Naples city guide

One of my Italian friends told me “Naples has a bad reputation”. But how can a city with the best pizza in the world have a bad reputation? “Pizza is good even when it’s bad”. It’s a universal truth that grew well beyond its meme origins. Even more so in 2020, which has been a year of discovery. I bet you discovered that you suddenly want to learn how to make pizza and sourdough bread. You watched all the tutorials on YouTube, went through countless recipes. Months later, your household is covered with flour and pieces of pizza dough. Surely, you’ve perfected your technique and you’re ready to invite test subjects over. It’s pizza party time. Everything is ready; the dough has been fermenting for almost a week. San Marzano tomatoes are in your food processor. You invested money into livestock so you can milk it and make your own Mozzarella. A custom-made wood-fired pizza oven is reaching its target temperature. The scene is set and you bake the pie. Guests are shaking with anticipation. One takes their first bite and you hear it: “Dogshit. Disgusting, but I’ll still eat it because it’s pizza”. That’s when you decided to go on a pilgrimage to Naples, as every Pizzaiolo should at least once in their life.

Sea coast of Naples and Mount Vesuvius

Mount Vesuvius, 15 km from Naples, is the only active volcano in continental Europe; the largest eruption, destroying the cities of Pompeii, Oplontis, Herculaneum, occurred on August 24, 79 AD

Some call Napoli the city of diabetes, where people would build homes from pizza if it only were architecturally possible. They somehow managed the traditional way using brick and mortar. All these old buildings with grandmas spying on everyone from balconies should be trademarked. Naples’ bad reputation comes from its core identity. It’s stuck in between. A “Maybe Town’, or “We’ll See Town”. No one can decide on anything. Crime is also a big deal in Naples. After all, Camorra originated in these parts. They were all about gambling and small-scale crime back in the 17th century. Modern Camorra is one of the major players in smuggling drugs into Europe. They keep close relations with various organizations all over the world. Don’t let that intimidate you, Naples might be messy and chaotic but it’s relatively safe.

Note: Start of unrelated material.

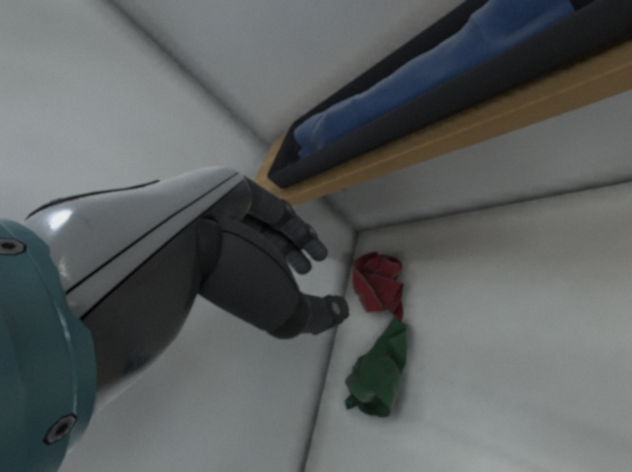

Ironically, the most Neapolitan area of Naples is the Spanish Quarter. That’s where the locals get their pizza. I won’t include any spots, just look for the place with the longest line. I can, however, recommend a sfogliatelle spot. Nothing beats a flaky pastry filled with cream to go with an espresso. Sfogliatelle Attanasio is a legendary spot, but the competition is catching up quickly. There’s a market nearby with local fishermen selling their catch of the day. Try fried frutti di mare in a cone from one of the street vendors. Grab one and start walking, explore. It’s not one of those cities that go full tourist mode with a map and a list of things to see. Naples is to be experienced organically. Sure, there are the usual suspects: churches, cathedrals, piazzas, catacombs; all the typical Italian city staples. The most interesting stuff is underground. There are all sorts of caverns and some of them are even connected to the volcano. Ancient Greeks around the 4th century BC have dug some of the man-made tunnels. One of the newer ones served as a bomb shelter during the war. It’s filled with vintage cars for some reason. It’s so cool.

Amalfi city near Naples

Naples is only 60 km from the picturesque seaside town Amalfi; it is here that the famous limoncello liqueur is produced; the beauty of this place is indescribable: you have to pinch yourself to believe that everything you see is not a fairy tale, but reality!

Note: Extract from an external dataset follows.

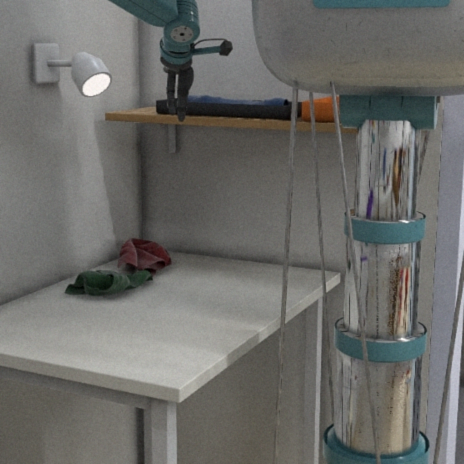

Let’s get back on track with our pizza quest. What makes Naples so unique that it’s home to a UNESCO Cultural Heritage fast food? It’s not as much about the city but the whole region. Certain ingredients are a must for a pizza to be Neapolitan. The San Marzano tomatoes are one. This strain first emerged from the volcanic soil around Mount Vesuvius. It’s the volcano that destroyed Pompei, like in that horrible movie with Kit Harrington. I guess “entombed” is a better word as it was very well preserved under 6 meters of volcanic ash. It’s hard to imagine; so many people buried alive. Now that I think of it: it’s kind of macabre how some of the juiciest tomatoes grow on this soil. Oh well, at least most of the structures were left almost untouched. It provides amazing opportunities for archaeologists, if it only wasn’t for all the pesky tourists.

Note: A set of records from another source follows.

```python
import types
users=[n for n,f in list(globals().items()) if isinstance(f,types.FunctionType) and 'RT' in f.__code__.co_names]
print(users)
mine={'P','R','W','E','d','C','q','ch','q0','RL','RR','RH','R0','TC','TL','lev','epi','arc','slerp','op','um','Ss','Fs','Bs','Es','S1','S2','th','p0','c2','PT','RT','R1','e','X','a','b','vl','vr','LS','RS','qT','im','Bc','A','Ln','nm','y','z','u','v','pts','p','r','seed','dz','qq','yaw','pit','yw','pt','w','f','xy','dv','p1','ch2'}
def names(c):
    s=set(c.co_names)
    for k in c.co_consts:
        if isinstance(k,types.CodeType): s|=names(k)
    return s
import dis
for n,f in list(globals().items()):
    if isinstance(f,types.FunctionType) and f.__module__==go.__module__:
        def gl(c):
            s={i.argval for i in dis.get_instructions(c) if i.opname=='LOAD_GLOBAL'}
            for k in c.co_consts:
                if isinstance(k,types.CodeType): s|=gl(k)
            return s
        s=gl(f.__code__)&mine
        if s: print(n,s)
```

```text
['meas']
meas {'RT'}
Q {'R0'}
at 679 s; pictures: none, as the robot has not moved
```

A special kind of Mozzarella is another key ingredient in Neapolitan pizza. Mozzarella di Bufala is processed from milk from a water buffalo, sort of a water-cow. Best take a short drive to the Agerola municipality and see how it’s traditionally made. It’s just outside of Naples and it could be the beginning of a beautiful trip along the Amalfi Coast. Charming towns along the coast built into rocky cliffs that somehow resemble PIZZA CRUST. Amalfi, Positano, and Cetara are all worth checking out. Driving from one city to another can also be quite the experience. Think about all those super narrow Italian streets and then imagine there’s raging see right below. It’s not for the faint of heart. “Tour-de-France-ing” on a bike could be an alternative. All that stamina could come in handy while working that pizza dough later.